Schuyler Eldridge has been awarded the 2012 CELEST/CompNet Prize in Computational Neuroscience for his work on Biologically inspired hardware for autonomous robots in collaboration with Florian Raudies, Ajay Joshi, and Max Versace.
As land and aerial robots fulfill their exploratory potential, they develop a need for both a high degree of autonomy and an ability to process large volumes of sensor data under power and payload restrictions. To operate autonomously, robots must be able to respond to changes in their environment and learn the most appropriate actions. However, this must be accomplished with regard to the second point; traditional approaches to autonomous tasks, such as navigation, require power hungry and heavy processing elements. The human brain is able to process large volumes of sensor data in a low power envelope while carrying its computation engine with it. We're addressing the need for on-robot processing of visual data for navigation purposes using biologically-inspired algorithms and low-power, under 20 watt Field Programmable Gate Array (FPGA) hardware.
More specifically, we're looking at biologically-inspired computation and processing of optic flow to determine the distance and direction of walls in the environment of a robot.

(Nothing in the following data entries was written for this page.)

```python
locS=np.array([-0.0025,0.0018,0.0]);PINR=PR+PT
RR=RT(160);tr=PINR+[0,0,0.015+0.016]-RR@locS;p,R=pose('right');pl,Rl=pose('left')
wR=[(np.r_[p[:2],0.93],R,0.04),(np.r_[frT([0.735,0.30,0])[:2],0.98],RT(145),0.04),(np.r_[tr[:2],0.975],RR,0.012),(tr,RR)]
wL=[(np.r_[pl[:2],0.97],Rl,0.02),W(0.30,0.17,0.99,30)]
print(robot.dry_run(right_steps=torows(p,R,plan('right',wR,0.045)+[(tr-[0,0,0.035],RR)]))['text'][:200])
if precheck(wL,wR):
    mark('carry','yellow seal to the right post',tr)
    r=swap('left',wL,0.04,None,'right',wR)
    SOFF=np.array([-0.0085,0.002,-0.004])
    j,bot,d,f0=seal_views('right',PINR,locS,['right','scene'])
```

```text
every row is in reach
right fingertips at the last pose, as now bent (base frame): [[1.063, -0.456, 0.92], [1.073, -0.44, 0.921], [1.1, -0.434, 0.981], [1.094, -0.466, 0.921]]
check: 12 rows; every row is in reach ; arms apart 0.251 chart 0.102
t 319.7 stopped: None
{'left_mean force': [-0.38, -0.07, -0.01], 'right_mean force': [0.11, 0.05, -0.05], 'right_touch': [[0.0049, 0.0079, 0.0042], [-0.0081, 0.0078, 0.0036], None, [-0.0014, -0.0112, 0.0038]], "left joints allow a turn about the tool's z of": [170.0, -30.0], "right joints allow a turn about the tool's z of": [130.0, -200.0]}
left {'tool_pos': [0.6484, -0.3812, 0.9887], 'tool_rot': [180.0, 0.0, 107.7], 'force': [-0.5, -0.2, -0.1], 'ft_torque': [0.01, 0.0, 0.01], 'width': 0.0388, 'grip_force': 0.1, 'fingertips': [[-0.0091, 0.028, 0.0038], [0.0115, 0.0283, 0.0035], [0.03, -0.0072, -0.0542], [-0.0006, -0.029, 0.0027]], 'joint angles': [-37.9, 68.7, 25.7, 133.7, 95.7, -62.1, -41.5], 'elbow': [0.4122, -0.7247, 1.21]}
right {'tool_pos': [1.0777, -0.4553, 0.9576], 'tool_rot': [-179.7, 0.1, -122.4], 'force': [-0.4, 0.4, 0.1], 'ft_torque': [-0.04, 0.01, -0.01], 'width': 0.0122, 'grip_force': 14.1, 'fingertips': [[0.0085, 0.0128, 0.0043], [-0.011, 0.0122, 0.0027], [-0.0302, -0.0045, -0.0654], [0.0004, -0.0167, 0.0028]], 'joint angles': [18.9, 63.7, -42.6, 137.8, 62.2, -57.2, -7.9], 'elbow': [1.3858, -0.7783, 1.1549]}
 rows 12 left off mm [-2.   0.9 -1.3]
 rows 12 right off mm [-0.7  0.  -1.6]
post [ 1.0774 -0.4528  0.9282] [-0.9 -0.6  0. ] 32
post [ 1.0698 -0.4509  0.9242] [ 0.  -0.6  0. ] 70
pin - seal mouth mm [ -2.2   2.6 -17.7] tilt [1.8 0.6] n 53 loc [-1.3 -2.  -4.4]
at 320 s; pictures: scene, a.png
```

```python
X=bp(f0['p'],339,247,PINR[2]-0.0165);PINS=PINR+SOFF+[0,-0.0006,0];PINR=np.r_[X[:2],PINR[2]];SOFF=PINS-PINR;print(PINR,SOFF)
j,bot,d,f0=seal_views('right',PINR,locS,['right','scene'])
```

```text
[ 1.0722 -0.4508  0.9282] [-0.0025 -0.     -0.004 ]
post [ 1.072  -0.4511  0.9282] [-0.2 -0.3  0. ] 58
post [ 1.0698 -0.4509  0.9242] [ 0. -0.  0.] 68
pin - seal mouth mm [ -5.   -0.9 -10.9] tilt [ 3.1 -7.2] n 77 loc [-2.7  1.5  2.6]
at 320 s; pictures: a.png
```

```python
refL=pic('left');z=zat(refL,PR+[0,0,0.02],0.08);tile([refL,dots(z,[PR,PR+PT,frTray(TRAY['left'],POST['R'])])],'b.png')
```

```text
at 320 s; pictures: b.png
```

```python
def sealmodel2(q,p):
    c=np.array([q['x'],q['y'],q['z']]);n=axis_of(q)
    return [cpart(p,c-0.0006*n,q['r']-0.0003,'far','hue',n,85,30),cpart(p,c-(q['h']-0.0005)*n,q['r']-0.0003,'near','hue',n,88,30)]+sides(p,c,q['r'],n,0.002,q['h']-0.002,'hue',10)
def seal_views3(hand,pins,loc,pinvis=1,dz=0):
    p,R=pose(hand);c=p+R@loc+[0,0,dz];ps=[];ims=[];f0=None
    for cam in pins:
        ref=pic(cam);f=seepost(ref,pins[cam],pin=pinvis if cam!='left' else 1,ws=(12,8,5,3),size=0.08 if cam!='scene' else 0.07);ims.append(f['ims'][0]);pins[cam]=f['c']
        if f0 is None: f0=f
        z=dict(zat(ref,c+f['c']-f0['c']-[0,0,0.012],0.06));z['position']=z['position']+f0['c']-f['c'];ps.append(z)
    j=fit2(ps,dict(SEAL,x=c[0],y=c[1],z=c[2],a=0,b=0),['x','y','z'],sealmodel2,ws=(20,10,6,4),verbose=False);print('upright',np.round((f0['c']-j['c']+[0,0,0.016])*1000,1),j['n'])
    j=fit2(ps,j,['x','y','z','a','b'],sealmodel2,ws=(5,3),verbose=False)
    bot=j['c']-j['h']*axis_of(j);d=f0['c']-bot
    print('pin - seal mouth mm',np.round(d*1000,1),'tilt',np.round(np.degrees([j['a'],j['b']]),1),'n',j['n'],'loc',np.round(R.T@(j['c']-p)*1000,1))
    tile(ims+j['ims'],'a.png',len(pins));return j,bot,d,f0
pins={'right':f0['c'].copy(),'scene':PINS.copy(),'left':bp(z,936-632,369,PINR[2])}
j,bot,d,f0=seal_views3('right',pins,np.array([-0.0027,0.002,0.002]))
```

While this work is in progress, one example function the FPGA currently performs is image pre-processing using biologically-inspired Gabor filters. On the left is the original image from our camera and the right is the feature enhanced version.
After further processing and by deriving a state space from this information and applying punishment for collisions, our simulation results show that a robot effectively learns to turn away from walls and reduce its number of collisions per unit time.